On Tue, 3 May 2011, Ole Tange wrote:
On Tue, May 3, 2011 at 5:06 PM, Rhys Ulerich wrote:
Following a recent discussion on the list I have given some thought
to making an option --nest.
My first thought was --multiply (as in multiply list 1 with list 2)
but I agree that --nest (as in nested for loops) is better.
Hmm... along the lines of --multiply I'd have said --outer as in
outer product. You could then also have --inner as in inner product
which would concatenate lines from multiple files prior to
processing.
I would like the option to be called something that people might
google for. I personally would never have googled for outer and inner.

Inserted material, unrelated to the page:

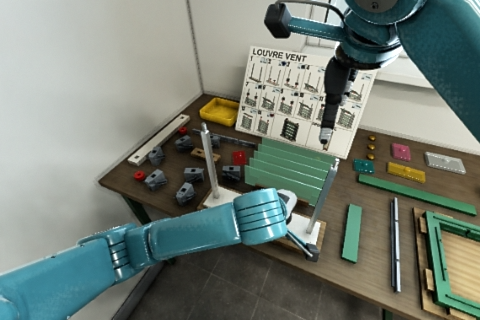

I might have googled for multiply.
Can we come up with an even better word? Maybe something already used
elsewhere?
My first thought was --cross (from cross product). (Maybe --cartesian
(from Cartesian product)?)
'--cross' has the disadvantage of being very overloaded (cross product,
(a)cross different hosts, cross-compilation, etc.). On the other hand,
we're talking about software with the name 'parallel', so being
unambiguous is obviously not priority #1... ;-)
Other preferable synonyms might be found on:
http://en.wikipedia.org/wiki/Direct_product
I'd think something called "--nest" would be handy for situations
where one wants parallel to invoke parallel.
Which is basically what --nest does:
parallel -a file1 parallel -a file2 -I {o} echo {} {o}
will be the same as:
parallel --nest -a file1 -a file2 echo {1} {2}
But it's not actually nested, which seems misleading.